Previously unknown intracellular electricity can power biology
(Nanowerk News) The human body is very dependent on electrical charges. Pulses of energy like lightning fly through the brain and nerves and most biological processes depend on electrical ions that cross the membranes of every cell in our body.
These electrical signals are made possible, in part, due to an imbalance of the electrical charges that exist on both sides of the cell membrane. Until recently, researchers believed that the membrane was an important component for creating this imbalance. But that thought was reversed when researchers at Stanford University discovered that a similar imbalance of electrical charges could exist between microdroplets of water and air.
Now, researchers at Duke University have discovered that this type of electric field also exists in and around another type of cellular structure called biological condensate. Like oil droplets floating in water, these structures exist because of density differences. They form compartments within the cell without requiring the physical boundaries of the membrane.
Inspired by previous research showing that microdroplets of water interacting with air or a solid surface create small electrical imbalances, the researchers decided to see if the same was true for tiny biological condensations. They also wanted to see if this imbalance triggers reactive oxygen reactions, “redox,” like these other systems.
Appears in the journal chemistry (“Biomolecular Condensate Interface Modulates Redox Reactions”), their basic discoveries could change the way researchers think about biological chemistry. It could also provide clues to how the first life on Earth harnessed the energy needed to emerge.
“In a prebiotic environment without enzymes to catalyze reactions, where would the energy come from?” asked Yifan Dai, a Duke postdoctoral researcher working in the lab of Ashutosh Chilkoti, Alan L. Kaganov Professor of Biomedical Engineering and Lingchong You, James L. Meriam Professor of Biomedical Engineering.
“This discovery provides a plausible explanation of where reaction energy comes from, just as potential energy is imparted to a point charge placed in an electric field,” said Dai.

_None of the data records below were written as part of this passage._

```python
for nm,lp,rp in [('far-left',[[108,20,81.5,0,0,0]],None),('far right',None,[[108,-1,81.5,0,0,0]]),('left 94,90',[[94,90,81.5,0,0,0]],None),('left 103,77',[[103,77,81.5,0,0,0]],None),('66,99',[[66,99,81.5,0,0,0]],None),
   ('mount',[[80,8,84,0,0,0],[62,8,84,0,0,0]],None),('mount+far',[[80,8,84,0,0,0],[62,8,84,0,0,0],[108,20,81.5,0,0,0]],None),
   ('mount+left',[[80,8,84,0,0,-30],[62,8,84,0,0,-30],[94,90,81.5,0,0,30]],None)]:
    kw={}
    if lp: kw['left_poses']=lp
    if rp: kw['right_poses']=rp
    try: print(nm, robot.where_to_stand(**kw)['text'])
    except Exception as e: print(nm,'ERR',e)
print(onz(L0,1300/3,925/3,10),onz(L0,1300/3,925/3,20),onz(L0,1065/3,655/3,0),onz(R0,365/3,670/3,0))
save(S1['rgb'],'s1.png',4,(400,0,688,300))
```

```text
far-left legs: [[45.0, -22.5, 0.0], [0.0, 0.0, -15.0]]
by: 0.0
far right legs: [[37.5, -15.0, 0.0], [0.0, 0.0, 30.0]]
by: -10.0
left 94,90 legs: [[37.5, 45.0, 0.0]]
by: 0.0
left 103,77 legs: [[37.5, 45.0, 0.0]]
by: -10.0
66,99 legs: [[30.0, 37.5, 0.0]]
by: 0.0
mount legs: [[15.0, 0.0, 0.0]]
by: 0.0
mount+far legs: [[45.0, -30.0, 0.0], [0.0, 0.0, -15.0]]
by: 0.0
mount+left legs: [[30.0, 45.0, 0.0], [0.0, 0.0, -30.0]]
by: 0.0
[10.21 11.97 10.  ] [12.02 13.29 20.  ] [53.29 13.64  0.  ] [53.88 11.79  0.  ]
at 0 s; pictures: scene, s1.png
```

When electrical charges jump between one material and another, they can produce molecular fragments that can pair up to form hydroxyl radicals, which have the chemical formula OH. These can then couple again to form hydrogen peroxide (H2HI2) in small but detectable amounts.
“But interfaces are rarely studied in any biological regime other than the cell membrane, which is one of the most important parts of biology,” said Dai. “So we wondered what might happen at the biological condensate interface, that is, if it is an asymmetric system as well.”

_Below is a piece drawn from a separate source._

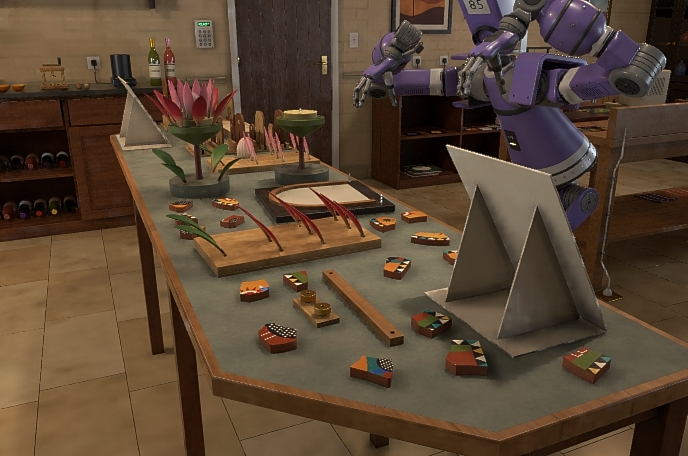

Cells can build biological condensates to dissociate or trap certain proteins and molecules, either inhibiting or enhancing their activity. Researchers are only just beginning to understand how condensate works and what it’s used for.

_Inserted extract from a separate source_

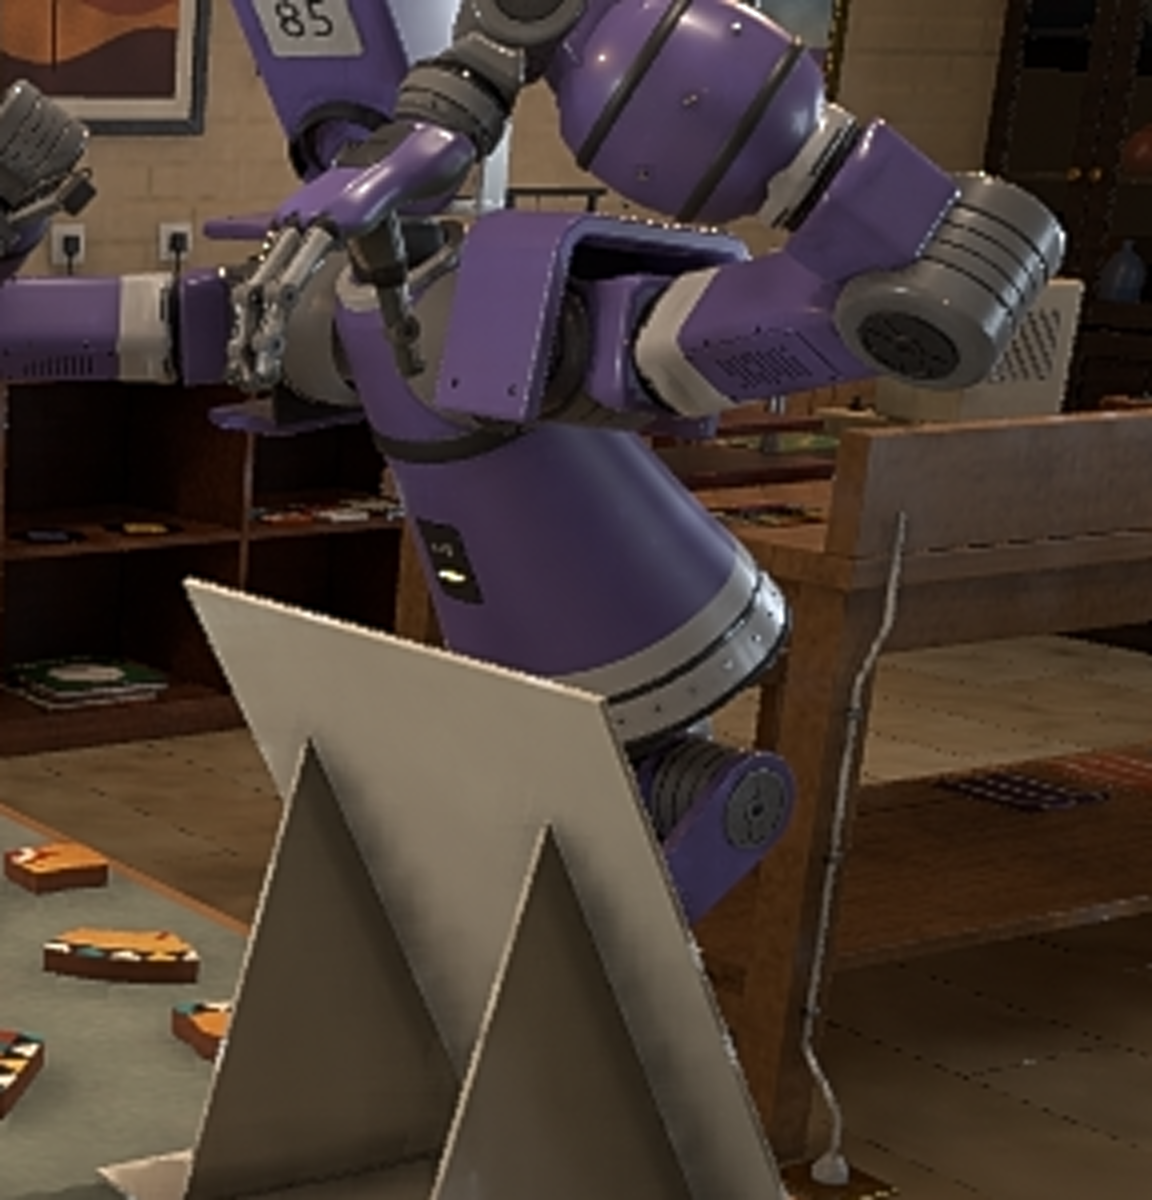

Because Chilkoti’s lab specializes in making synthetic versions of natural biological condensates, researchers can easily create test beds for their theories. After putting together the right building block formula to make minuscule condensate, with the help of postdoctoral scholar Marco Messina at? Christopher J. Chang’s group at the University of California – Berkeley, they added a dye to a system that glowed in the presence of reactive oxygen species.
Their hunch was right. When environmental conditions are right, a dense glow starts from the edge of the condensate, confirming that a previously unknown phenomenon is occurring. Dai next spoke with Richard Zare, the Marguerite Blake Wilbur Professor of Chemistry at Stanford, whose group established the electrical behavior of water droplets. Zare was excited to hear about the new behavior in biological systems, and started working with the group on the underlying mechanisms.
“Inspired by previous research on water droplets, my graduate student Christian Chamberlayne and I thought that the same physical principles could be applied to and promote redox chemistry, such as the formation of a hydrogen peroxide molecule,” said Zare. “These findings show why condensate is so important in cell function.”
“Most of the previous work on biomolecular condensates focused on their innards,” says Chilkoti. “Yifan’s discovery that the biomolecular condensate appears to be universally redox-active indicates that not only did the condensate evolve to perform a specific biological function as is generally understood, but that the condensate is also equipped with important chemical functions essential to cells.”
While the biological implications of these ongoing reactions in our cells are unknown, Dai provides a prebiotic example of how powerful their effects can be. The powerhouses of our cells, called mitochondria, create energy for all of our life functions through the same basic chemical processes. But before mitochondria or even the simplest cell existed, something had to provide the energy for the first life functions to get going.
Researchers have proposed that the energy is provided by thermal vents in the oceans or hot springs. Others suggest that the same redox reactions that occur in microdroplets of water are created by the bursting of ocean waves.
But why not just condensate?
“Magic can happen when matter becomes very small and the volume of the interface becomes very large compared to its volume,” said Dai. “I think the implications are important for a variety of fields.”